MAASTRICHT. They graduated later than planned or have suffered a delay because the education programme had to be adapted because of Covid-19. A total of 27 students have recently appealed to Maastricht University’s Covid-19 leniency regulation. Fifteen requests were accepted.

Those who cannot apply for the DUO compensation regulation (e.g.: master’s students who have suffered a delay and who are going to graduate before February 2021, receive a one-off 535 euro) or other UM measures (such as relaxing the binding study advice, a smooth transition between bachelor’s and master’s programme, lowering of institutional tuition fees) but who have suffered a delay in their studies because of Covid-19, can approach the ‘UM Coulancecommissie Covid-19’. Twenty-seven students did so in the past few months: fifteen requests were accepted, twelve were rejected.

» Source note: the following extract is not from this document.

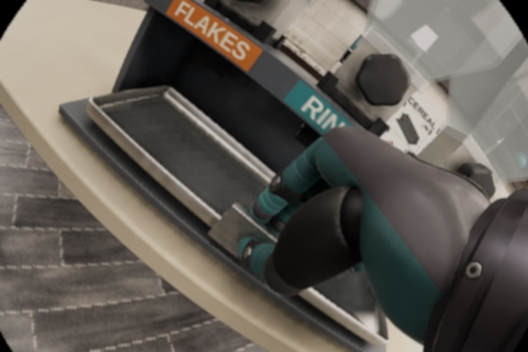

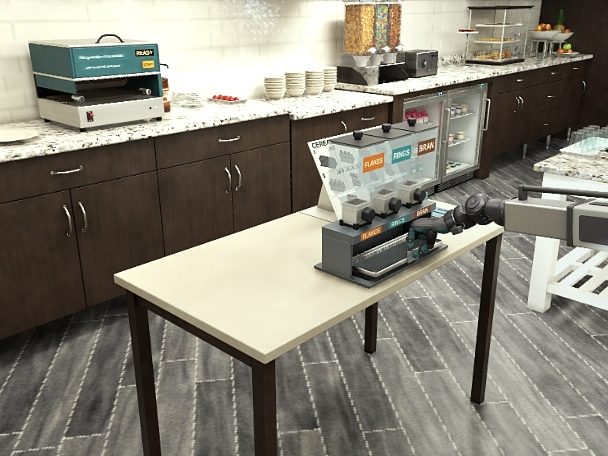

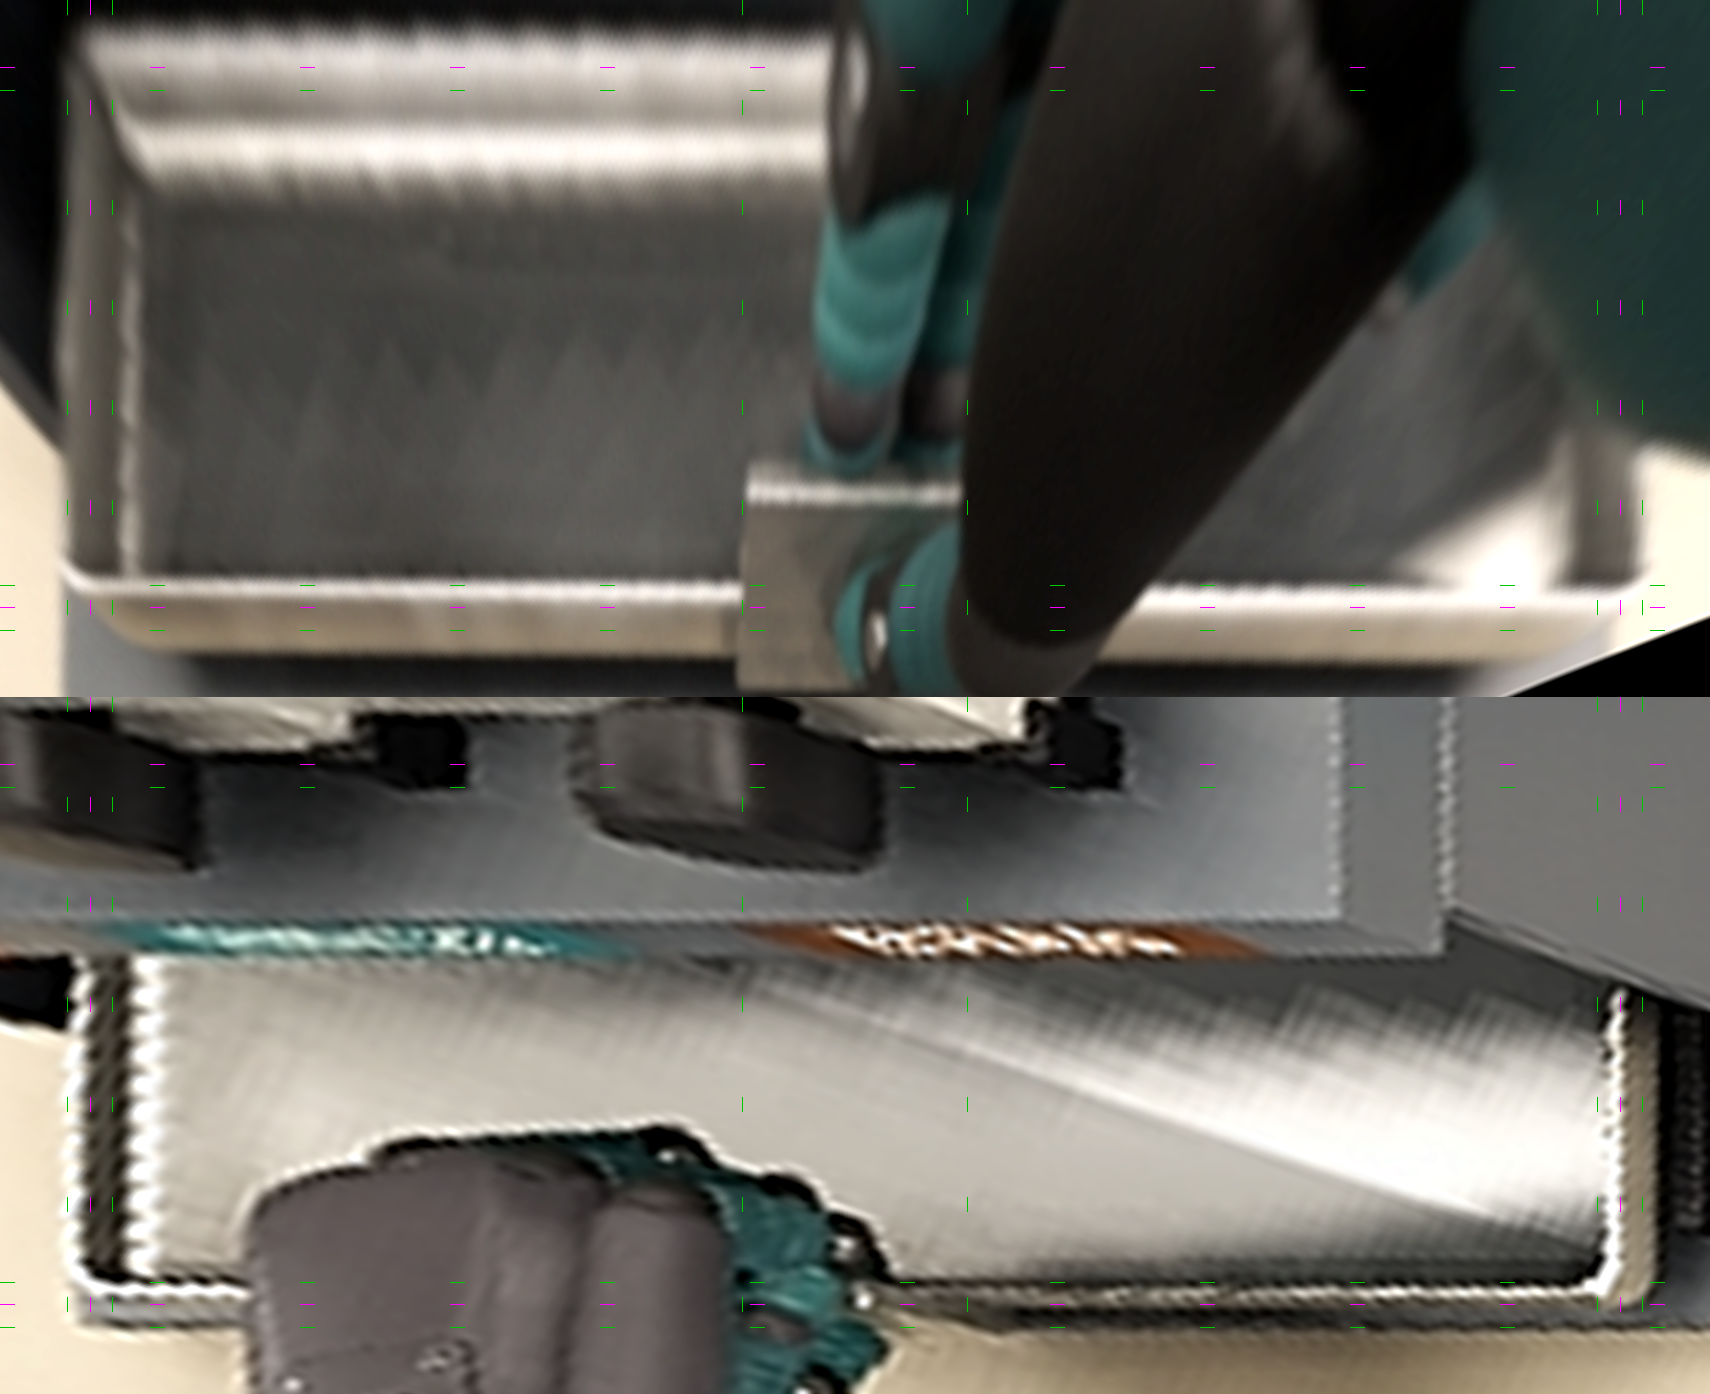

A considerable number received their bachelor’s diploma of Medicine at a later time because an exam was postponed. They will be compensated for the extra tuition fees paid. A medical student who could only do his internship later, was referred to the faculty, which has its own compensation regulation. A master’s student was advised to report to DUO for the 535 euro compensation.

Only 27 applications is very few, said Thomas Vaessen, student member of the University Council during a meeting of one of the Council’s committees, last Wednesday. For example, why did not more medical students whose exams were also cancelled, get in touch, he wanted to know. “And why did some applicants receive compensation and others didn’t? Is that a case of arbitrariness?”

Some came to the wrong address with their applications, explained University Council Committee chairperson Jenny Schell, who was indirectly involved in the leniency committee. They were given compensation elsewhere. “Should we not be looking into whether everything went alright with the allocations and rejections?”, Vaessen continued. Rector Rianne Letschert said that there was no reason to assume that the leniency committee hasn’t done its work properly. But if anyone wants to have an investigation, an official appeal will have to be made by the University Council indicating the reason why, added the rector. The council members wanted to give it some more thought.